Sunday, November 28, 2010

The Bone Test

During my recent physical, my physician asked if I would be willing to take a bone density test. I said something droll, like “Uhhhh.”

He explained that since I had taken steroidal meds in the past, I might be at risk for osteoporosis.

“Uhhhh. Okay.” I added.

In a couple weeks, I got a call from the local hospital. They invited me to visit at a mutually convenient time. I agreed and showed up on time. The woman at the front desk directed me and I followed her instructions to the letter, only to arrive at a place called the “Women’s Imaging Center.”

A female voice called cheerily from the far end of the long waiting room.

I timidly walked the gauntlet of women seated row upon row. Each of them watched me as if I were an intruder in an intimate setting. Odd, I felt exactly like an intruder in an intimate setting. I smiled sheepishly at a few, nodded to some and ignored most as I moved to the voice.

The cheerful woman handed me a sheaf of papers to fill out and told me to find a seat until it was my turn. I strolled to a chair apart from the others but in reach of a stack of magazines. I like to read when I am uncomfortable. I picked up a magazine, scanned the cover and placed it back on the table. When finished browsing the stack, I knew there had never been a “Car & Driver” or “National Geographic in this room. I folded my hands on my lap and closed my eyes. It seemed the respectful thing to do.

Some of these women were in for a low-risk scan, the same as I. Others had a lump in their breast. The tension infected everyone, even me.

In a few minutes, I moved to a staging room. A woman, younger than I, came in a minute later. She stared blankly at me.

“I’m here for a bone density scan.” I told her.

She told me “what she was in for,” but all I remember was it was for nothing fatal. We relaxed a little and chatted like normal folks. Then, a technician fetched her for her tests. I wished her luck, then I was alone and beginning to question my immortality – a long cherished article of faith with me.
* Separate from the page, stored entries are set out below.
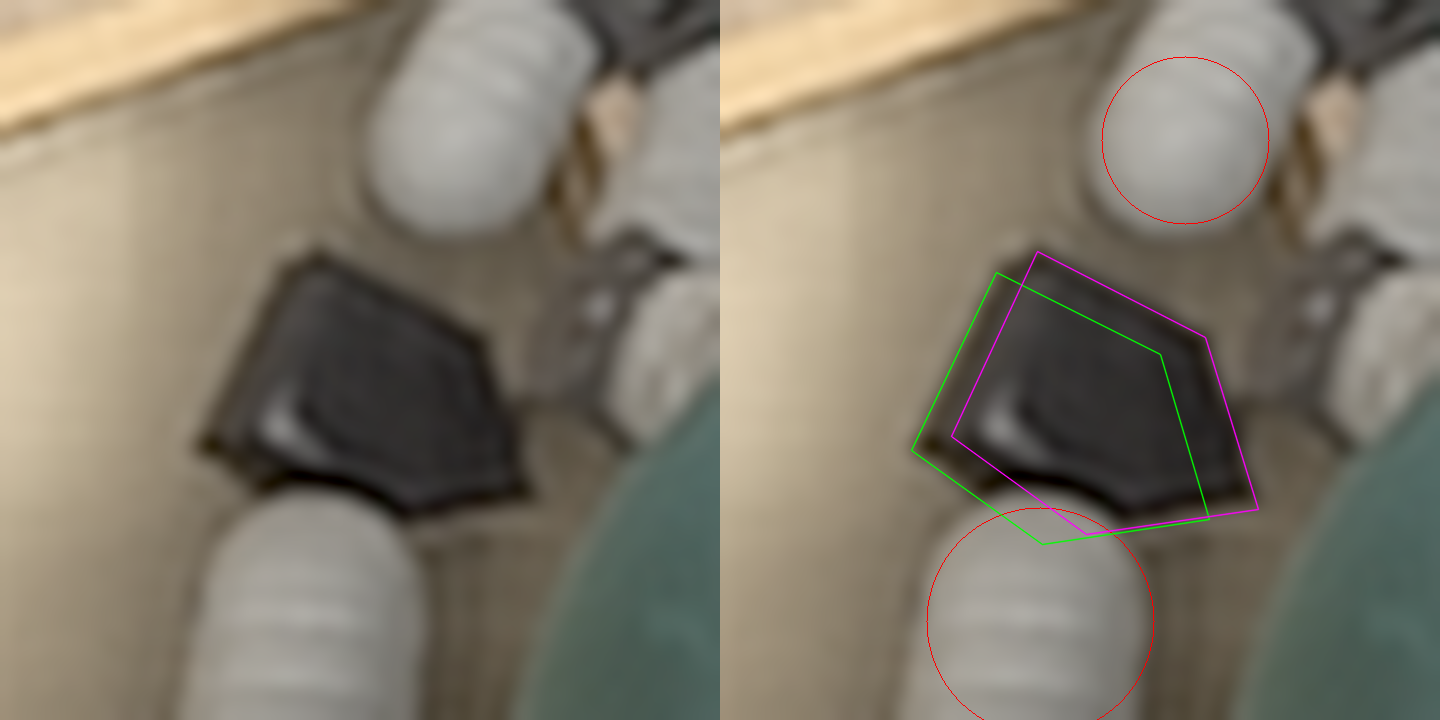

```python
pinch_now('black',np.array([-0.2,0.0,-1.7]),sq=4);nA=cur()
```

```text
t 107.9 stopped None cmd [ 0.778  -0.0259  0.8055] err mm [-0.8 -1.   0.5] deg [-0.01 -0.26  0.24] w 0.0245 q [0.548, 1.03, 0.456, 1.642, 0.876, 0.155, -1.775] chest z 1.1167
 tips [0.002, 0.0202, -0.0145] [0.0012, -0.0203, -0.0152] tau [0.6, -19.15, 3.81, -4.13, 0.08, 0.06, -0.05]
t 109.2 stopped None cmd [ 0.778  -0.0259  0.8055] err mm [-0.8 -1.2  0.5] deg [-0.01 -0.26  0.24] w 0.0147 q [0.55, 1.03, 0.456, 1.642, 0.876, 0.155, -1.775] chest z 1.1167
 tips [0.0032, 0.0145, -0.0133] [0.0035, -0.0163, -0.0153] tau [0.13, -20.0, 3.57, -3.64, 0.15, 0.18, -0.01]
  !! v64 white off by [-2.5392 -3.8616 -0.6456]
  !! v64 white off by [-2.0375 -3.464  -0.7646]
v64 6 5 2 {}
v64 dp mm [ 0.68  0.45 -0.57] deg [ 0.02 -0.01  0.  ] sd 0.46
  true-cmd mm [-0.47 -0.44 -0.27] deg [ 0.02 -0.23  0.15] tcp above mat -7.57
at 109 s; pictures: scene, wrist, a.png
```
Then it was my turn. I lay on a flat table with an arm arching above me. The technician covered me with a towel and asked me to undo my zipper and open my jeans so the metal zipper would not obstruct the scan of my spine.

“Spine?” I thought.

In a few minutes, the scan ended. I re-zipped and hopped off the table as if it were a griddle.
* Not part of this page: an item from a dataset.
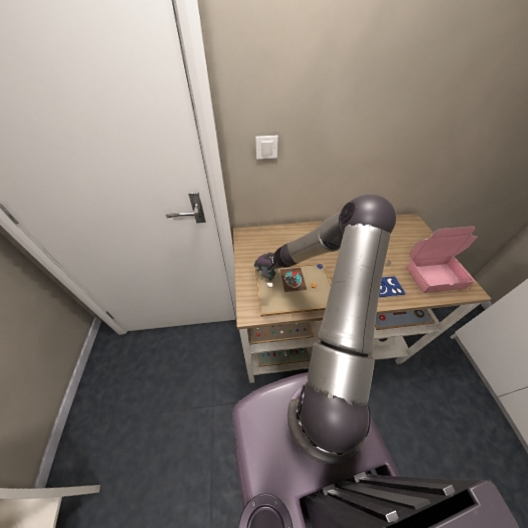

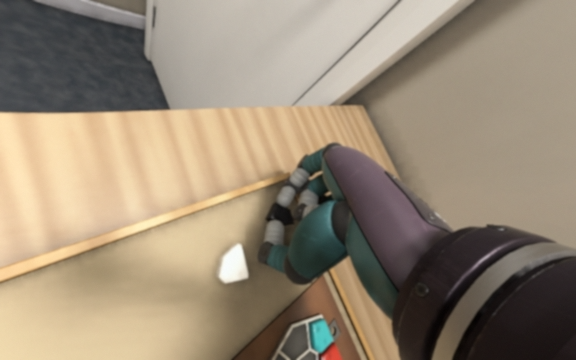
“So, how did I do?” I asked hoping for some relief.

“Oh, I am sorry, sir, but hospital policy does not permit us to give the information to patients. They used to, but now it is prohibited.” She explained.
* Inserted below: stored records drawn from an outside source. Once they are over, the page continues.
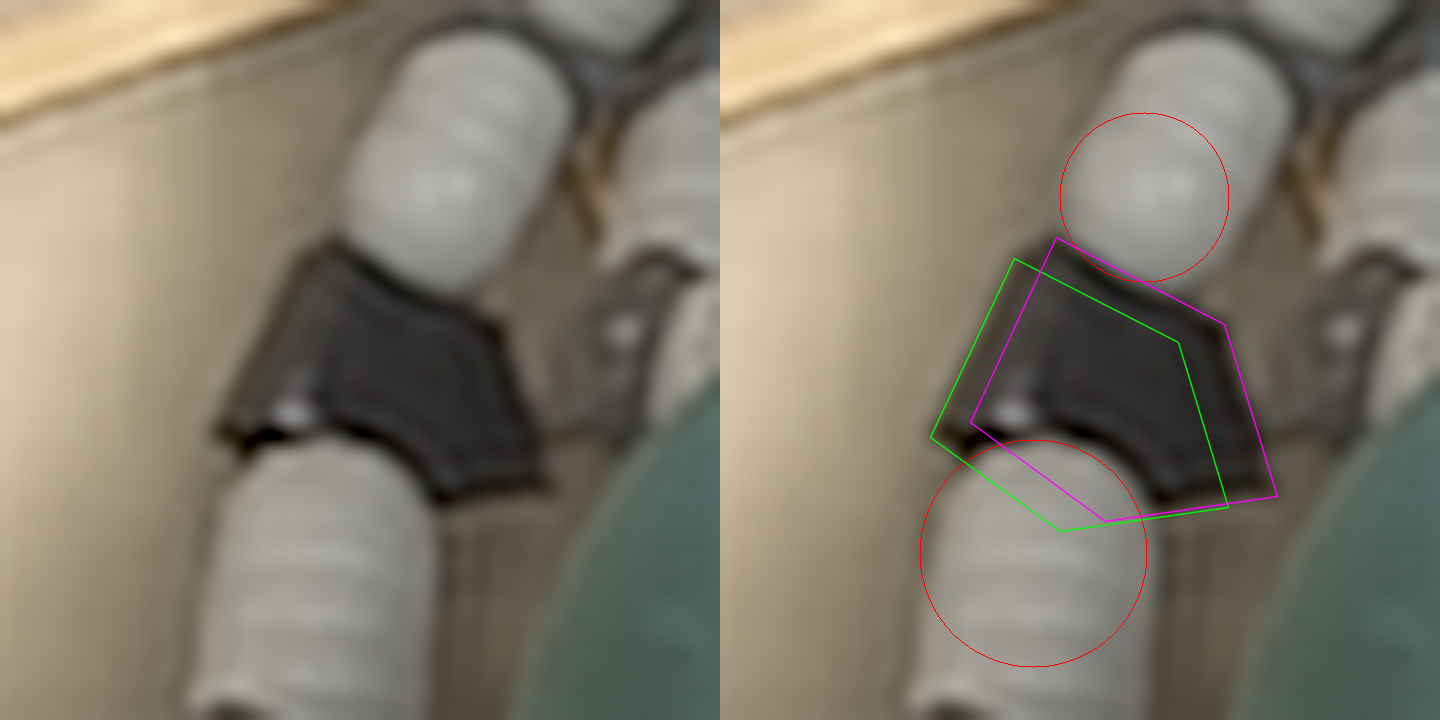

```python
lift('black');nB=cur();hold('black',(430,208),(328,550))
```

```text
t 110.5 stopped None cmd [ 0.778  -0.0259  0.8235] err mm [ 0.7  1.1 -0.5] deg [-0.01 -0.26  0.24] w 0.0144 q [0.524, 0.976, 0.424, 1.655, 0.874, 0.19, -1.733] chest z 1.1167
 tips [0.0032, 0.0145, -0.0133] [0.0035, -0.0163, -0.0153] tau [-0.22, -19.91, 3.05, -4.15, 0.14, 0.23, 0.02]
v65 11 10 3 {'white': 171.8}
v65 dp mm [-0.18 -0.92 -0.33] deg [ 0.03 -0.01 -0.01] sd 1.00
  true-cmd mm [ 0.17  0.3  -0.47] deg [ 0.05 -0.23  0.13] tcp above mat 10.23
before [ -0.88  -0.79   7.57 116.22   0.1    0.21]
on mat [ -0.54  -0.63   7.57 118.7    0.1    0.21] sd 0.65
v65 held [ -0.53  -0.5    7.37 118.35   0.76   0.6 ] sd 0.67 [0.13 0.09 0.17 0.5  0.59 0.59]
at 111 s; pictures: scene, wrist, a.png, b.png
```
“I am so screwed.” I thought.

2 comments:

  1. I love the fact that people have to wait
    for crazy amounts of time to find out what
    the results are for any given test. Cruelty
    personified. Well, keep us updated as to your
    bone density, or lack thereof.

    E

    ReplyDelete
  2. I am not found of the visiting the ol saw-bones myself; as I just turned 32 I know my time is coming.